Passeio no shopping: o lado masculino

De um blog escrito por um homem. Li esse texto e achei legal compartilhar. Ele divide opiniões, claro, depende de cada um entender como queira. Mas vale a reflexão... Beijos!!

Do blog Samba Canção (Zero Hora)- é bom ler pra entender a mente masculina!!

Existe coisa mais chata que passear no shopping e parar em tudo o que é vitrine? Ver ela sonhar com a calça “linda de morrer”, com a nova coleção de Melissas que ela “tem de comprar”, com a blusinha cujo valor é um absurdo para um simples pano bem costurado… enfim, não há coisa mais chata que passear no shopping e parar em tudo o que é vitrine.
Marisa recém havia comentado com o Bernardo que precisava “dar um pulinho” no shopping para comprar calças novas, e ele imaginou todas as cenas descritas acima. Bufou e deixou clara a frase “que saco” no ar. Ela não deu bola. E marcaram o programa para a noite.
A questão é que a Marisa estava há tempos na academia, uns oito meses. Malhava pesado. Agachamento, leg-press, glúteo. Esteira, pilates, step. O espelho mostrava que as duas horas diárias neste período fizeram efeito. E uma ida ao shopping não era capricho. Mas uma necessidade. Na verdade, era um capricho, mas a necessidade mascarava o capricho. Mas o capricho batia forte na cabeça – principalmente em frente ao espelho.
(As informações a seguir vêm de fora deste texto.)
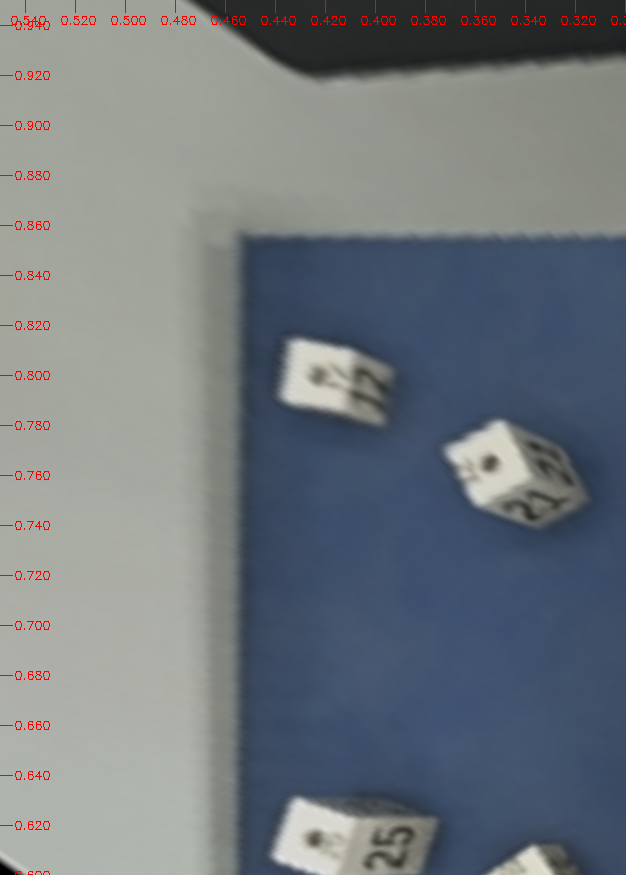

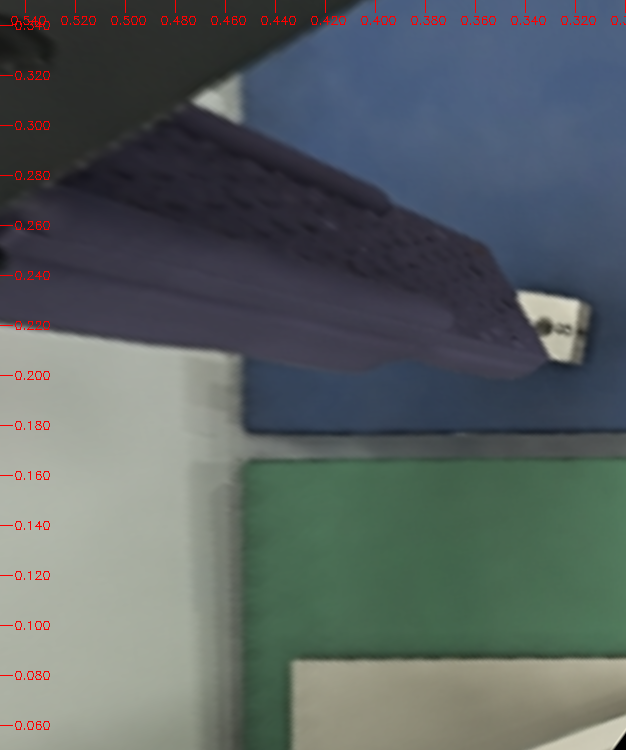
Quando entrou na loja para comprar uma calça, estava decidida: hoje Bernardo mudaria o pensamento de que passear no shopping e parar em tudo o que é vitrine é a coisa mais chata do mundo. Entrou na loja. Cumprimentou o vendedor. E foi certeira: “uma calça jeans, por favor”. Seu número seria 40, mas pediu um 38. Para provocar. Bernardo riu mais alto do que deveria. O vendedor, atento, apenas sorriu. Buscou o jeans 38 e conduziu Marisa ao provador.
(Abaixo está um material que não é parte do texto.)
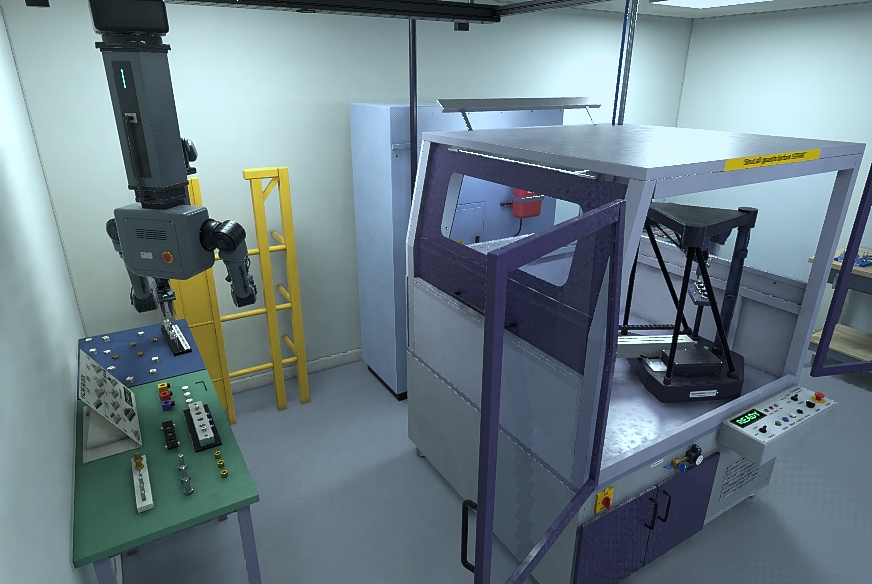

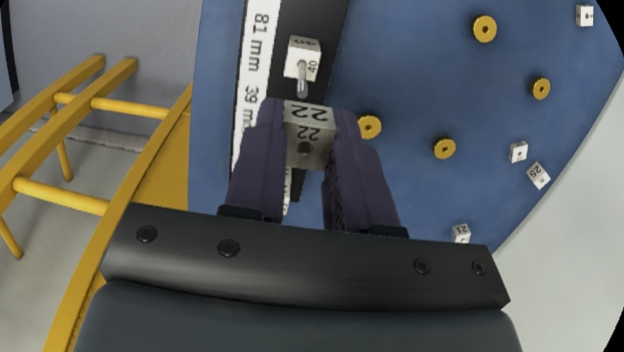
Minutos depois, Marisa chamou Bernardo ao provador, baixinho. Ele acreditava que teria de buscar o vendedor para pedir o número 40. Estava pronto para dizer “eu sabia que teria de ser outro número”. Mas, ao ver a calça 38 em Marisa, percebeu o que poucos homens percebem: há tempos não enxergava a mulher. Mal lembrava a dedicação de Marisa, dia após dia, na academia. Coxas, glúteos, barriga. Tudo bem direitinho. No lugar. Havia negligenciado a mulher um bom tempo – e quem negligencia a mulher abre um espaço enorme para a concorrência. Imaginou o verão. As tardes no clube. Lembrou das mulheres dos amigos (susto!). Projetou a chegada em casa.
Ela percebeu o pensamento longe do marido. Voltou ao provador. Saiu do provador. A calça 38 nos ombros. Disse, simplesmente: “Vamos?”. E sorriu. Existe coisa mais chata que passear no shopping e parar em tudo o que é vitrine? Bernardo sabe que há coisa muito pior.